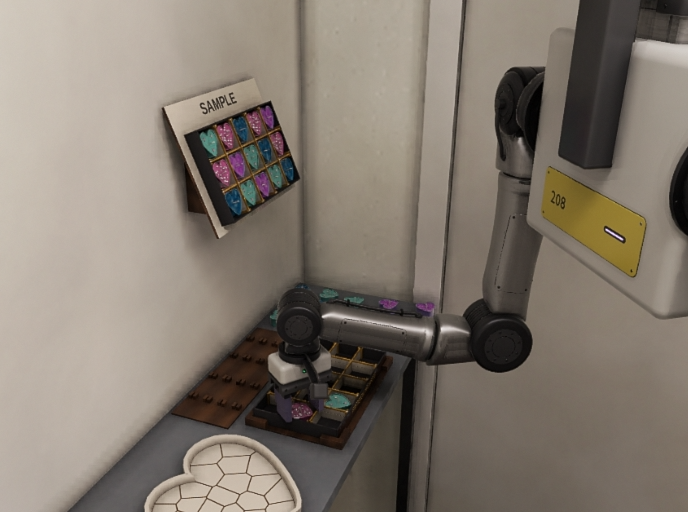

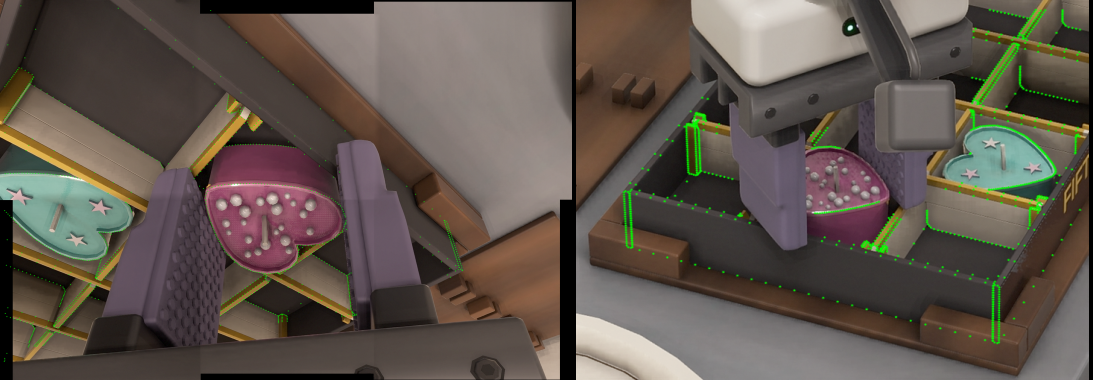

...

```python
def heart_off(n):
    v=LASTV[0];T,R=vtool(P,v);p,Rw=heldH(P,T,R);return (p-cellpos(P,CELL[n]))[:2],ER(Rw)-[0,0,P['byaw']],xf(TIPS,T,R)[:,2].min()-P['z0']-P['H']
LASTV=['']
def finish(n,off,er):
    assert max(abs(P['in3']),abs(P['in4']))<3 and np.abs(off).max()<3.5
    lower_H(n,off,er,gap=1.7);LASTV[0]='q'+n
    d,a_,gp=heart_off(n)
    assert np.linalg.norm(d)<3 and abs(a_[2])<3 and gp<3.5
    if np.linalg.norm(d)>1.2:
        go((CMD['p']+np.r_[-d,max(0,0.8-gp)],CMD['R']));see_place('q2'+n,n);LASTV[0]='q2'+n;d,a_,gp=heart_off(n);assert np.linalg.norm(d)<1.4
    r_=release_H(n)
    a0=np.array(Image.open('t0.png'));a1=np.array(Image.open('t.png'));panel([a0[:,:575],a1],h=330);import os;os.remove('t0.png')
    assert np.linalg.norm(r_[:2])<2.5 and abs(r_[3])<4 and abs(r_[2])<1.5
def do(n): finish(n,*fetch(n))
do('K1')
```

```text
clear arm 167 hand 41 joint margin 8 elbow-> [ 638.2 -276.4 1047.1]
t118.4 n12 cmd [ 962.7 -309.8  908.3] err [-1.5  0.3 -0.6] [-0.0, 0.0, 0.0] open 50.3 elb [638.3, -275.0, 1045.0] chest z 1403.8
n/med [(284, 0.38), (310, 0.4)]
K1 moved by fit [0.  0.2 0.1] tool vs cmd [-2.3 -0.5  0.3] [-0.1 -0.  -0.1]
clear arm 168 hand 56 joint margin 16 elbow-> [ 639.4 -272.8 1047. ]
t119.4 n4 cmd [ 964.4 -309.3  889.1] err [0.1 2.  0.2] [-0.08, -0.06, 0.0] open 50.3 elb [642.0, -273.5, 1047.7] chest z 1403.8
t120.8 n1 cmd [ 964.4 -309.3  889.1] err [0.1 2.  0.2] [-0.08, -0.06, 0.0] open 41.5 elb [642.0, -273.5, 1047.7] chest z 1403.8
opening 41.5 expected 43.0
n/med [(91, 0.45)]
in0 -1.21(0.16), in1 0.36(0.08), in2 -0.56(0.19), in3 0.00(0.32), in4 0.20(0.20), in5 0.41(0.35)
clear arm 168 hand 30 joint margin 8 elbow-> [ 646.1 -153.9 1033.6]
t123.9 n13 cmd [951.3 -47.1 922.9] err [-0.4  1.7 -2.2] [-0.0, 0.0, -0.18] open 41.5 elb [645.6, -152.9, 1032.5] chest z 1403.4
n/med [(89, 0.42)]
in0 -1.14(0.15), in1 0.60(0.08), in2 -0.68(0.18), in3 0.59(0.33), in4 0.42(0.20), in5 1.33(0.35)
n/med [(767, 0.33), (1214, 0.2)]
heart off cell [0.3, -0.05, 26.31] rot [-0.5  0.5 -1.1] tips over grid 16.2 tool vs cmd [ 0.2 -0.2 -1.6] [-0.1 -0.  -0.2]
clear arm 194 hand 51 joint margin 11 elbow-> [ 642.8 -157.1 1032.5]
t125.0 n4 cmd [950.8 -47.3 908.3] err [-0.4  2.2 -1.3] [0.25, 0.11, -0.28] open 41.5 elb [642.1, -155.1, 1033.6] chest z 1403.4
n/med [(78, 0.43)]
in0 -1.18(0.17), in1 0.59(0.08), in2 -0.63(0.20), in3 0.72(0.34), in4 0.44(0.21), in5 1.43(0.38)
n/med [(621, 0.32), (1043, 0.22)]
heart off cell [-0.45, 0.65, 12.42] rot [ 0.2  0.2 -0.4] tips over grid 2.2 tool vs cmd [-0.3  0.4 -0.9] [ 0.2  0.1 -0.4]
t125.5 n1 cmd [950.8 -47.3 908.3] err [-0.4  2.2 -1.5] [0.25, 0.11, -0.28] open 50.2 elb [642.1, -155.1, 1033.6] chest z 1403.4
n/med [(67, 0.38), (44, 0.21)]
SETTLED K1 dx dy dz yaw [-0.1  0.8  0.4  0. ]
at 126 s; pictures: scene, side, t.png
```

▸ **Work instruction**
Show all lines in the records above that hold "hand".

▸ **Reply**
clear arm 167 hand 41 joint margin 8 elbow-> [ 638.2 -276.4 1047.1]
clear arm 168 hand 56 joint margin 16 elbow-> [ 639.4 -272.8 1047. ]
clear arm 168 hand 30 joint margin 8 elbow-> [ 646.1 -153.9 1033.6]
clear arm 194 hand 51 joint margin 11 elbow-> [ 642.8 -157.1 1032.5]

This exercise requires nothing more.